Die Grenzen des von der Stadt Dortmund großspurig verkündeten »gemeinschaftlichen Vorgehens« gegen rechts lernen derzeit hingegen die Organisatoren eines Antifa-Camps kennen. Dieses soll im von der Neonaziszene dominierten Stadtteil Dorstfeld stattfinden und auch der Vorbereitung des Widerstands gegen den diesjährigen »Nationalen Antikriegstag« dienen. Bei dem Versuch, von der Stadt ein geeignetes Gelände zu erhalten, erlebten die Veranstalter eine Provinzposse, die in »Das Kartell der Verharmloser« hätte aufgenommen werden müssen, wäre die Broschüre zu diesem Zeitpunkt nicht bereits gedruckt gewesen. So begründete die kommunale »Koordinierungsstelle für Vielfalt, Toleranz und Demokratie« die Ablehnung der beantragten Fläche damit, man könne sich nicht über die Dorstfelder Bürger hinwegsetzen, Ausweichflächen wurden zunächst nicht angeboten. Und selbstverständlich wurde auch die Befürchtung vorgebracht, vom Camp könne Gewalt ausgehen, wenn nicht von den Antifas selbst, dann möglicherweise von den Neonazis, die sich durch das Camp »provoziert fühlen« könnten.

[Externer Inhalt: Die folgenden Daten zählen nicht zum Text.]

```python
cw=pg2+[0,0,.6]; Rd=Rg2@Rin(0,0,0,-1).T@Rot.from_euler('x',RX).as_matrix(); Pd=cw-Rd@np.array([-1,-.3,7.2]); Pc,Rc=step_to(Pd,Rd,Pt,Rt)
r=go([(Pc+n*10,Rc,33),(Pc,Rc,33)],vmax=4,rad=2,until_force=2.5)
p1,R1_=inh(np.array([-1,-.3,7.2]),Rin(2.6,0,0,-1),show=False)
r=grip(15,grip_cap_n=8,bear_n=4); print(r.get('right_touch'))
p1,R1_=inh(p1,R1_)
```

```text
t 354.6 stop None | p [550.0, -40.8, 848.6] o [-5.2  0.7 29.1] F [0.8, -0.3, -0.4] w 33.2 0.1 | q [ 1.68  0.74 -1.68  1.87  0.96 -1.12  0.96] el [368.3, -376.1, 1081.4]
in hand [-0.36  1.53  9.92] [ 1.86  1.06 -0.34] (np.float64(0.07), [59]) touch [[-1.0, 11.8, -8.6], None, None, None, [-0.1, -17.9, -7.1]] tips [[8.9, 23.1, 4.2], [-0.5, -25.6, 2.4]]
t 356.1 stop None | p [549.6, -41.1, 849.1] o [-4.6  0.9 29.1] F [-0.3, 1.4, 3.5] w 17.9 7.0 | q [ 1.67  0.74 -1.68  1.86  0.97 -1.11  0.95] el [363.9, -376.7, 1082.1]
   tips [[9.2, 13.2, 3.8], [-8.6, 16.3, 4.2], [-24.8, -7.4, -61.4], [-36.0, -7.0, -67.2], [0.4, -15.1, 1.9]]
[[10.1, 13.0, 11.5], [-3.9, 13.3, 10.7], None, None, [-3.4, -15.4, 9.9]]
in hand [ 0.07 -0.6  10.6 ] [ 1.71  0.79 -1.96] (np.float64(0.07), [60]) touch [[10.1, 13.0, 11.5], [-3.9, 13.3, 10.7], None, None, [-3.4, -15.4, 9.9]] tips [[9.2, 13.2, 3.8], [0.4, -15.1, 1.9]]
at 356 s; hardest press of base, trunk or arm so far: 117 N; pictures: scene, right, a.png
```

Die Polizei hingegen möchte das Camp am liebsten gar nicht als politische Kundgebung anerkennen und riet den Organisatoren, die Sache doch einfach als private Veranstaltung wie etwa ein Schützenfest anzumelden. Zugleich kündigte ein potentieller Vermieter den Vertrag, weil ihm die Polizei von der Vermietung abgeraten hatte.
Diese Verhinderungstaktik hat allerdings großen Protest hervorgerufen und dem Antifa-Camp erst recht Öffentlichkeit verschafft. Die Stadt steht unter Druck und erklärte sich zu neuen Verhandlungen über ein Ausweichgelände bereit. Anfang dieser Woche konnten die Veranstalter schließlich vermelden, die Stadt habe ein konkretes Angebot vorgelegt, das Camp kann somit wohl wie geplant vom 24. August bis zum 2. September stattfinden. Nicht dank, sondern trotz der von Marion Kraske gepriesenen Dortmunder Behörden.